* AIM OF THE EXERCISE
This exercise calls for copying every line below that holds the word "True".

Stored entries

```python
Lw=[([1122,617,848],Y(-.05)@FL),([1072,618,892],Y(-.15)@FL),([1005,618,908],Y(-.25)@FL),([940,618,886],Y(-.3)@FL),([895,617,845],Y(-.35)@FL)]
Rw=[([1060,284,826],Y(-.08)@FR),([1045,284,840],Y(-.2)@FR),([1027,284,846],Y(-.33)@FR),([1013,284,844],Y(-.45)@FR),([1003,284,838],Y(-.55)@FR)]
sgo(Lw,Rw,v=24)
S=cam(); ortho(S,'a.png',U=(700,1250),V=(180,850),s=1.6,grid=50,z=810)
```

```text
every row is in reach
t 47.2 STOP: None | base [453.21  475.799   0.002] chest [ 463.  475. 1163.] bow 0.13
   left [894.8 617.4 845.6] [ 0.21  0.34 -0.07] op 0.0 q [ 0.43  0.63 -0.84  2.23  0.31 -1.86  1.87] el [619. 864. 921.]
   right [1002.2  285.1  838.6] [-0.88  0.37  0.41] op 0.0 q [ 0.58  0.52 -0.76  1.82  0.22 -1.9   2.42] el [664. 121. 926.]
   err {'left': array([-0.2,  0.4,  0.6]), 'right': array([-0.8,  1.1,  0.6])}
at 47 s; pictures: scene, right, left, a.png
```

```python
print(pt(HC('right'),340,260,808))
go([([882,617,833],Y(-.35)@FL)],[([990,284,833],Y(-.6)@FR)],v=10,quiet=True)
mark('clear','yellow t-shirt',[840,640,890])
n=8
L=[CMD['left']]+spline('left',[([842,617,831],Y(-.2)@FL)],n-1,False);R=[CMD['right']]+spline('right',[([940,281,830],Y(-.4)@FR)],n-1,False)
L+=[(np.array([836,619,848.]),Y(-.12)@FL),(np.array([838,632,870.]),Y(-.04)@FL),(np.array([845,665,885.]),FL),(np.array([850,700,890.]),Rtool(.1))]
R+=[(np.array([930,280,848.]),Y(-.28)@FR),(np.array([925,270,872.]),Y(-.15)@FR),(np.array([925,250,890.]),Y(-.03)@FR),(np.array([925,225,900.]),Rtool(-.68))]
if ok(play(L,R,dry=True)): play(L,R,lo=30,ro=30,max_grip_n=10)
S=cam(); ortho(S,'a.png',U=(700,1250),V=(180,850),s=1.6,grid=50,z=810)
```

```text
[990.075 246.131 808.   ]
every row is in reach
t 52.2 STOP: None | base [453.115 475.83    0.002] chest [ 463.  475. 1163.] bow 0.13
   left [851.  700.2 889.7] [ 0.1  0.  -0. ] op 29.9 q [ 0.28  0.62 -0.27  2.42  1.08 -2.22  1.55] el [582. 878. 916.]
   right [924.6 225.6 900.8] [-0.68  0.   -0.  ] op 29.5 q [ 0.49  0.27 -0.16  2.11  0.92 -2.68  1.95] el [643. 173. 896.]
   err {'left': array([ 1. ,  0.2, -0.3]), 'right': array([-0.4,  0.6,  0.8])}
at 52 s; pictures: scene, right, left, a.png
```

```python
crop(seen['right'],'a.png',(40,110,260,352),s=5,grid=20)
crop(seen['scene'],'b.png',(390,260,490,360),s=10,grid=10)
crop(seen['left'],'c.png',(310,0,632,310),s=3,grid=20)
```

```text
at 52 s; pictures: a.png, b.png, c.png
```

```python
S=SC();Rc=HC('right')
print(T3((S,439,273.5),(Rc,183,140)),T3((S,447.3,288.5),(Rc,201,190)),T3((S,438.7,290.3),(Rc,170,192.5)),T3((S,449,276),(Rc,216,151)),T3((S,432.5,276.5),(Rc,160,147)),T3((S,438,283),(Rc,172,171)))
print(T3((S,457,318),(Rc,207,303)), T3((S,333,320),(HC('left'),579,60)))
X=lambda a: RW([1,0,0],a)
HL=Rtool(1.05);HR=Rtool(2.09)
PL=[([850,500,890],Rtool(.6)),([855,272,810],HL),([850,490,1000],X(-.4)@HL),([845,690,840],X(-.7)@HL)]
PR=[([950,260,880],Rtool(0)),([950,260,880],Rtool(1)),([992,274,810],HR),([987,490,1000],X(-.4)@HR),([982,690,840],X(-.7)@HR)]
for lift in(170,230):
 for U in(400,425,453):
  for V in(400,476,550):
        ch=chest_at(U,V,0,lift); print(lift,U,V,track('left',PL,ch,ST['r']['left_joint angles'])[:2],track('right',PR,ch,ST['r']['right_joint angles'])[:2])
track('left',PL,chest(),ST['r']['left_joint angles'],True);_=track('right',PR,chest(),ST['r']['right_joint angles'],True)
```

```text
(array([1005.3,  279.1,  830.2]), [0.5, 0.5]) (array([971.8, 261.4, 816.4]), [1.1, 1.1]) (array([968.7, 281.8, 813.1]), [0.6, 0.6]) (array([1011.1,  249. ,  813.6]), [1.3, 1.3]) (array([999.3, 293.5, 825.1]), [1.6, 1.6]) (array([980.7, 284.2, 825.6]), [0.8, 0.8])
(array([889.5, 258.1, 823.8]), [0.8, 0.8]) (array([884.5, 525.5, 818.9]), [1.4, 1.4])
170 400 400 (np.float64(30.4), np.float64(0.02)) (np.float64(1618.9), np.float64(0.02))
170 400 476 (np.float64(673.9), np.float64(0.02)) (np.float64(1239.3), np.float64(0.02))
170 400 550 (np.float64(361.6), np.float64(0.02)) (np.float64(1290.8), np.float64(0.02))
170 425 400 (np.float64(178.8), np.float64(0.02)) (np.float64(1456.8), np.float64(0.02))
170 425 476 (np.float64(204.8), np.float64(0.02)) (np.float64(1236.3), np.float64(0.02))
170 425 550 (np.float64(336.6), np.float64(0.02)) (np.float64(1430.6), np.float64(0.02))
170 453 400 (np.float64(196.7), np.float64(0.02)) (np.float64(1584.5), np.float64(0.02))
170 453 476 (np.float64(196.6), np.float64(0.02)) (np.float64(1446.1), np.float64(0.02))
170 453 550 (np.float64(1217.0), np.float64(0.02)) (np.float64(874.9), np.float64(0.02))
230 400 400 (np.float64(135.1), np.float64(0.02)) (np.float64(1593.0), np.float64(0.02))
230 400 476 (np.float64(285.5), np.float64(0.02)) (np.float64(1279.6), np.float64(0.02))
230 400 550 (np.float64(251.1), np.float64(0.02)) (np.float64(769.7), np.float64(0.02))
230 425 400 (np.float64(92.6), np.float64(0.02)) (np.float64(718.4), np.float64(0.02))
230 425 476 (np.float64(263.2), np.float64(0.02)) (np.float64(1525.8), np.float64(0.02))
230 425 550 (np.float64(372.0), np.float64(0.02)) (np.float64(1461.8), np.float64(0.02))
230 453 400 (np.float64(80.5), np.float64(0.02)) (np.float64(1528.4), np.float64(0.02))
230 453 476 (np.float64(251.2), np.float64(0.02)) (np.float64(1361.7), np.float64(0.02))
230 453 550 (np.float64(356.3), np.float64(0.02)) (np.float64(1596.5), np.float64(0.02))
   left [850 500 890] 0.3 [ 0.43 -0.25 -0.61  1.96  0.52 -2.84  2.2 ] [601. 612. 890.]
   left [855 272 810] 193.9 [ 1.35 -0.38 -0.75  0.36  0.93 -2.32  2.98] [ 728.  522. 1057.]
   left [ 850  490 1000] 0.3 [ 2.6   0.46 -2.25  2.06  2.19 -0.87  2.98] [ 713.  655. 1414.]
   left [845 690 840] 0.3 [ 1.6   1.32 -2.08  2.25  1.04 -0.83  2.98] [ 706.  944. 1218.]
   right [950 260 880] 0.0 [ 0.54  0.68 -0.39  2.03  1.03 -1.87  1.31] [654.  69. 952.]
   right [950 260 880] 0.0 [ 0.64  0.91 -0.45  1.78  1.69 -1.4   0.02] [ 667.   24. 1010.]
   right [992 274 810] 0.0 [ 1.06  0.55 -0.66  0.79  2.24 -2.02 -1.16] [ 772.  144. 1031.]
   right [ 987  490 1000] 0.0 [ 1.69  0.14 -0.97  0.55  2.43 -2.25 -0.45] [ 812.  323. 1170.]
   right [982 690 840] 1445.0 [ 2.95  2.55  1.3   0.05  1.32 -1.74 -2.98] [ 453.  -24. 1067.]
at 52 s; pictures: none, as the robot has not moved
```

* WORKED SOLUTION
go([([882,617,833],Y(-.35)@FL)],[([990,284,833],Y(-.6)@FR)],v=10,quiet=True)
if ok(play(L,R,dry=True)): play(L,R,lo=30,ro=30,max_grip_n=10)
track('left',PL,chest(),ST['r']['left_joint angles'],True);_=track('right',PR,chest(),ST['r']['right_joint angles'],True)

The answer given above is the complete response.